Scala: How can I replace value in Dataframes using scala

Question

For example I want to replace all numbers equal to 0.2 in a column to 0. How can I do that in Scala? Thanks

Edit:

|year| make|model| comment            |blank|
|2012|Tesla| S   | No comment         |     | 
|1997| Ford| E350|Go get one now th...|     | 
|2015|Chevy| Volt| null               | null|

This is my Dataframe I'm trying to change Tesla in make column to S

by converting to RDD with `.rdd` and using `map` to change to 0 if 0.2 ? — ccheneson, Sep 02 '15 at 15:58
Give us an example of your data, what you have tried so far. — ccheneson, Sep 02 '15 at 17:17
+----+-----+-----+--------------------+-----+ |year| make|model| comment|blank| +----+-----+-----+--------------------+-----+ |2012|Tesla| S| No comment| | |1997| Ford| E350|Go get one now th...| | |2015|Chevy| Volt| null| null| This is my Dataframe I'm trying to change Tesla in make column to S. I have just start learning Scala. Really appreciate your help! — Tong, Sep 02 '15 at 17:37
So at the end, you expect `|2012|S| S|` for the first data in your example? — ccheneson, Sep 02 '15 at 17:46
I can change the type of the column by doing this val featureDf = df.withColumn("year2", toInt(df("year"))).select("year2", "make", "model", "comment", "blank") — Tong, Sep 02 '15 at 18:50
ok. Nice answer.
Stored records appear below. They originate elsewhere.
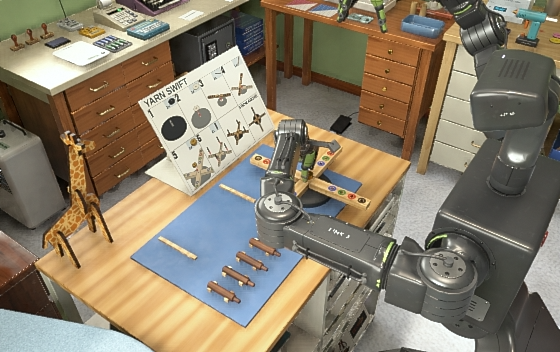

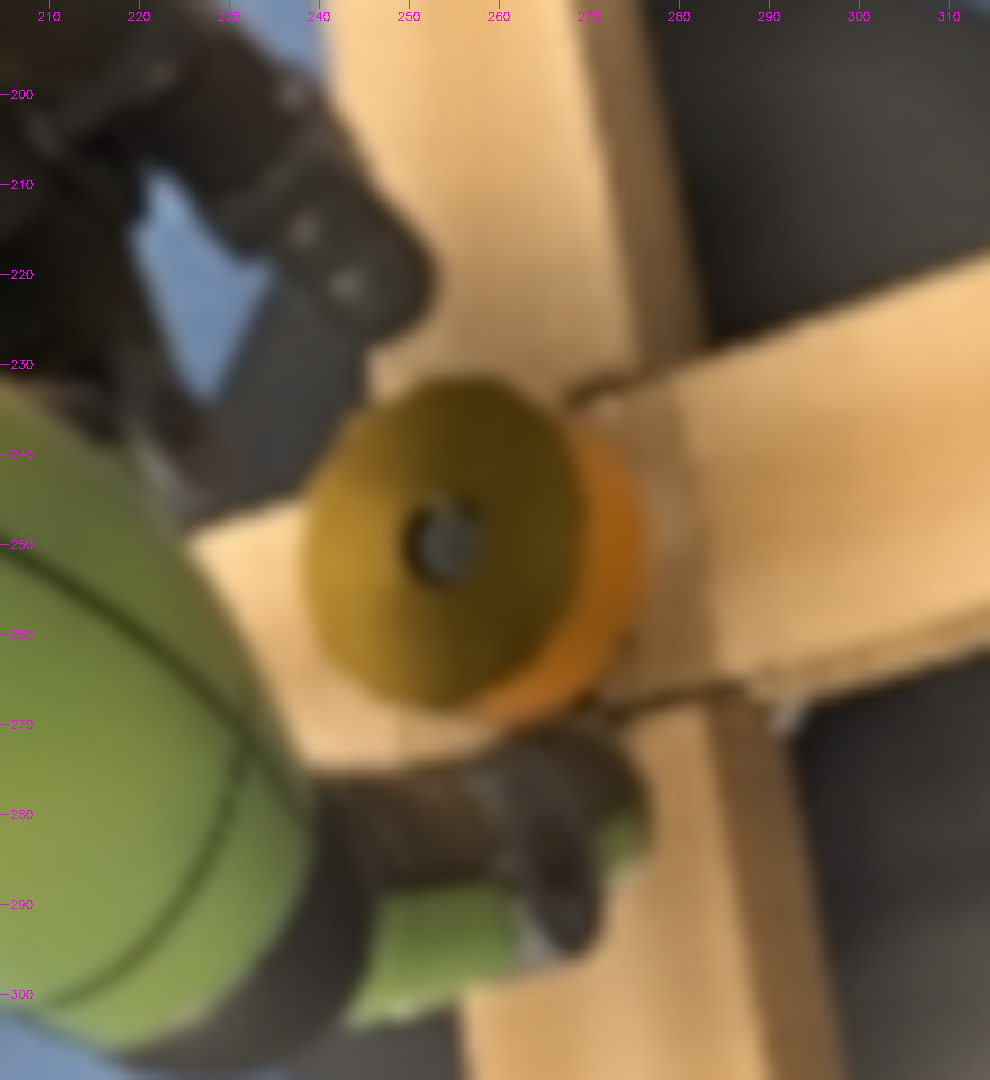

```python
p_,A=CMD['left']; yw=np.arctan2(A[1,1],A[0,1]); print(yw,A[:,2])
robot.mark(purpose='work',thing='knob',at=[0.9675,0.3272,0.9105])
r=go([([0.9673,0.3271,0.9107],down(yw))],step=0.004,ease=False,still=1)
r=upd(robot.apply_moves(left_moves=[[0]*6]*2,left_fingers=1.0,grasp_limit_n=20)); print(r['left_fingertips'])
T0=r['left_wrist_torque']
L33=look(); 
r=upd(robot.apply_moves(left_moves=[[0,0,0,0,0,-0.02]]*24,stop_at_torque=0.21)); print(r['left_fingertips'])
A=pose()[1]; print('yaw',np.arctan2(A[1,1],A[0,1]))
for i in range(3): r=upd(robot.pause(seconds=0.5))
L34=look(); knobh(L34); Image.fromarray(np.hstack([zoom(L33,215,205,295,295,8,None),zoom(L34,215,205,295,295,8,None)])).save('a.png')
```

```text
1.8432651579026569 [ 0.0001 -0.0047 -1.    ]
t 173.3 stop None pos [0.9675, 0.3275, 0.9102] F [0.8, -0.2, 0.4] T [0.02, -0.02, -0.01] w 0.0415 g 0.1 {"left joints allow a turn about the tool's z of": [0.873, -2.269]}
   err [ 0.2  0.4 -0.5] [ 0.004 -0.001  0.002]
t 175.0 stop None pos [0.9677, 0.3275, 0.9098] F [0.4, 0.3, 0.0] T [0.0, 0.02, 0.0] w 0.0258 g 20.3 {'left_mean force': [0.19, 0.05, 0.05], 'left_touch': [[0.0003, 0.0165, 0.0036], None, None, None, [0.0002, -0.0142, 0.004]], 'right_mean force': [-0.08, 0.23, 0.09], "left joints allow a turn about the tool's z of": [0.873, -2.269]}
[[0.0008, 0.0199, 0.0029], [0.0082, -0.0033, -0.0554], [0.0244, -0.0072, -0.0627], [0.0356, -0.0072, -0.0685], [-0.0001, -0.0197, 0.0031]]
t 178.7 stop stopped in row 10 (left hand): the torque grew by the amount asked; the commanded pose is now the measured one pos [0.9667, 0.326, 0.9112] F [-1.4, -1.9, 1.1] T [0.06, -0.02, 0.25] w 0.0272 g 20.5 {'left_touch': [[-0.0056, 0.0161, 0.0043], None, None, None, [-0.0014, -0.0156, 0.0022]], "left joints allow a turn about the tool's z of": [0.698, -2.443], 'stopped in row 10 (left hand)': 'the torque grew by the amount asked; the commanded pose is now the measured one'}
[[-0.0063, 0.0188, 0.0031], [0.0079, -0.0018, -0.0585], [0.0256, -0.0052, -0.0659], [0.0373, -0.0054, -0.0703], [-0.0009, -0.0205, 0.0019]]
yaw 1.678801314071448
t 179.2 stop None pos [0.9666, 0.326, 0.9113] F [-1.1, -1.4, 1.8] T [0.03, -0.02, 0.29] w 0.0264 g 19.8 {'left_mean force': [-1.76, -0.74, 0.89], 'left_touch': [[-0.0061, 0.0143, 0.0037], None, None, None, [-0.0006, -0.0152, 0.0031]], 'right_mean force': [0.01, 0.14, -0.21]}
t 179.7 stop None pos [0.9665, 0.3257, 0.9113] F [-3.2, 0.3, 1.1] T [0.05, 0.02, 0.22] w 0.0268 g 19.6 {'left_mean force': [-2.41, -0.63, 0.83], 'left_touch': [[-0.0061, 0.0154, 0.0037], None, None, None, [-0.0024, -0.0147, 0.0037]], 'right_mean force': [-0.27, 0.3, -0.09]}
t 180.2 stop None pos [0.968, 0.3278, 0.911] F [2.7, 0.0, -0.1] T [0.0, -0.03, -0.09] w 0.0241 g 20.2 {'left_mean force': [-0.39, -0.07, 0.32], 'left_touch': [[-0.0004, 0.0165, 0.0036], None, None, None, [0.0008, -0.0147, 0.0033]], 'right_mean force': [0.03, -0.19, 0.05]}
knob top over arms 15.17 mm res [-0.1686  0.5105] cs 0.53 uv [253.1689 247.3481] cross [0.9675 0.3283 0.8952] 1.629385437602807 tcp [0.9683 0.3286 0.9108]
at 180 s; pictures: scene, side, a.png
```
If particular column in dataframe have particular value then I have to change value in other columns in dataframe. — prabakaran, Apr 19 '17 at 10:15

score 49 · Answer 1 · edited Nov 16 '18 at 13:32

49

Spark 1.6.2, Java code (sorry), this will change every instance of Tesla to S for the entire dataframe without passing through an RDD:

dataframe.withColumn("make", when(col("make").equalTo("Tesla"), "S")
                             .otherwise(col("make") 
                    );

Edited to add @marshall245 "otherwise" to ensure non-Tesla columns aren't converted to NULL.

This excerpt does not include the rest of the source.